For programmatic entry creation, consider:

  • Repository Dispatch Events: More secure than workflow_dispatch
  • GitHub App Webhooks: Receive entries from external systems
  • OAuth Tokens: Authenticate external services
  • IP Whitelisting: Restrict API access to known IPs

Current Limitations

⚠️ Manual Workflow Trigger

  • Currently uses workflow_dispatch which can be triggered via GitHub UI or API
  • Anyone with write access to the repo could theoretically trigger it
  • The workflow checks actor permissions, but this relies on GitHub's access control

⚠️ No Entry Content Validation

  • Workflow signs whatever payload is provided
  • Consider adding validation rules for entry content

Best Practices

  1. Keep Repository Private (if possible)

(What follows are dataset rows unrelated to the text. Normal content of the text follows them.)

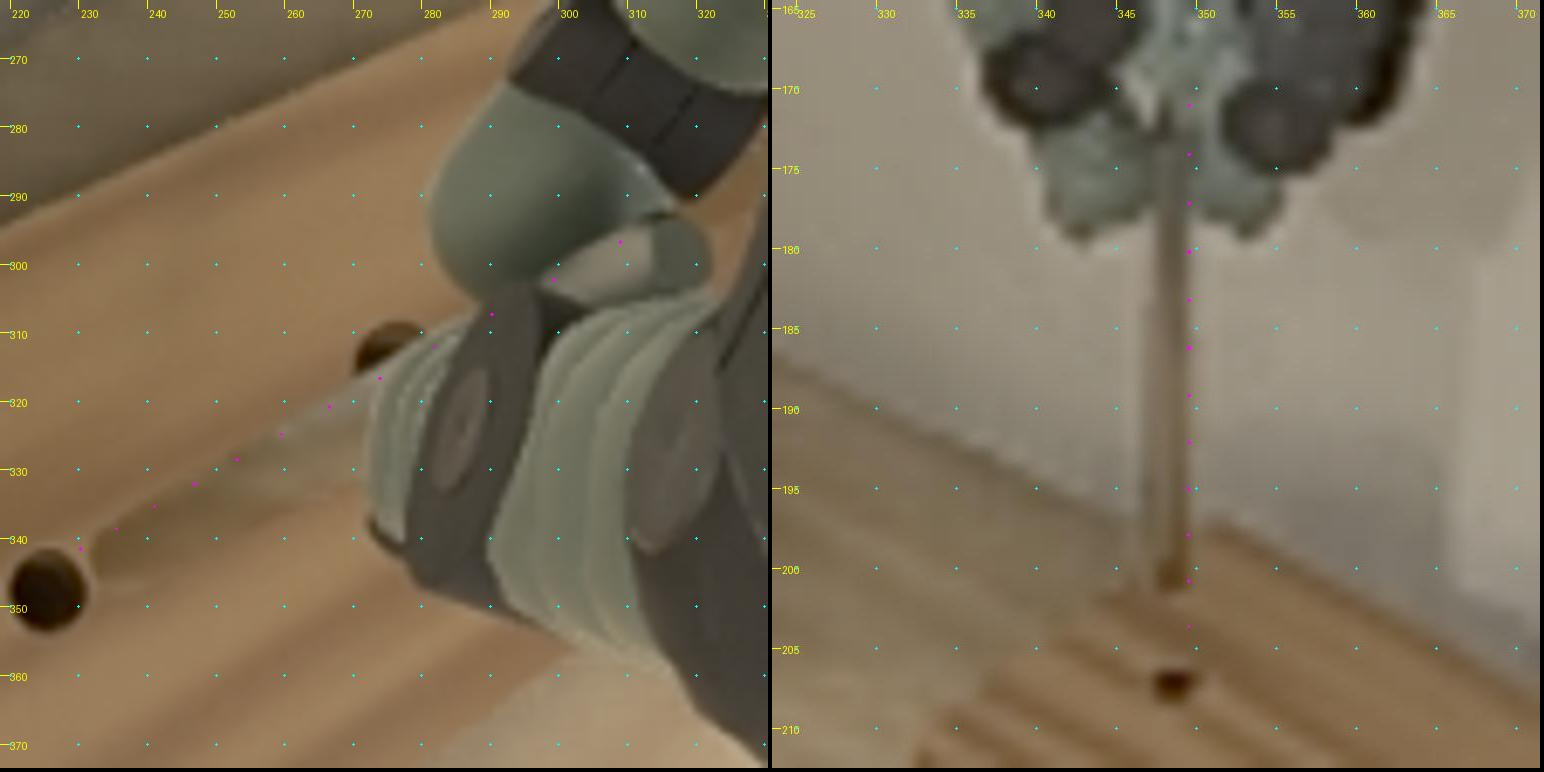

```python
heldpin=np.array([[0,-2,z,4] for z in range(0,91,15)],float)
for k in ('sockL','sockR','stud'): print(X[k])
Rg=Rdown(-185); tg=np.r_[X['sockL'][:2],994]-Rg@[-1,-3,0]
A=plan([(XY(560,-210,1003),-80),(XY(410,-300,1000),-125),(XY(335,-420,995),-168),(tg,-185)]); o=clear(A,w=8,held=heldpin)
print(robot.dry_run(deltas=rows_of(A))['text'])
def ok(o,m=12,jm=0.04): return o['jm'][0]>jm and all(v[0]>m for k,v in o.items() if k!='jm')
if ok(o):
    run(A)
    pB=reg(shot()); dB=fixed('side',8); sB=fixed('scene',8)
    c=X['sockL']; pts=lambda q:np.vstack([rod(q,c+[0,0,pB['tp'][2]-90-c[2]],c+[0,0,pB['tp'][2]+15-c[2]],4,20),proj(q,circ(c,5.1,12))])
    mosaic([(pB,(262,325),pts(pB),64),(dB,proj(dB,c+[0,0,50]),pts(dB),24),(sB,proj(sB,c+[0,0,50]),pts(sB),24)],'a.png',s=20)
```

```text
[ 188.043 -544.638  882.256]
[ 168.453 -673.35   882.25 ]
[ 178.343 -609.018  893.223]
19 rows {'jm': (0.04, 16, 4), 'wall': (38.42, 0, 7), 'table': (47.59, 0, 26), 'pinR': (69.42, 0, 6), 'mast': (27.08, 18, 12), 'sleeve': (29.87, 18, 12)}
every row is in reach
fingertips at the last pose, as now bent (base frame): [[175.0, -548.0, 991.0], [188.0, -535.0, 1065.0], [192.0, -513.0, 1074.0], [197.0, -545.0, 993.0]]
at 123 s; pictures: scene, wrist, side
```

    • Prevents unauthorized access to workflow triggers
    • Limits who can see the private key secret name
  2. Monitor Workflow Runs

    • Review all workflow runs regularly
    • Set up alerts for unexpected entries
  3. Rotate Keys Periodically

    • Generate new keypairs periodically
    • Update GitHub Secrets
    • Keep old keys in registry for verification
  4. Use Separate Environments

    • Test entries in a separate test repository
    • Only production entries go to main ledger

Verification

Anyone can verify entries are legitimate by:

  1. Checking the signature matches the public key
  2. Verifying the entry hasn't been modified
  3. Confirming the entry_id is unique
  4. Validating the canonical JSON format

The ledger is append-only - once an entry is committed, it cannot be modified without detection (signature verification will fail).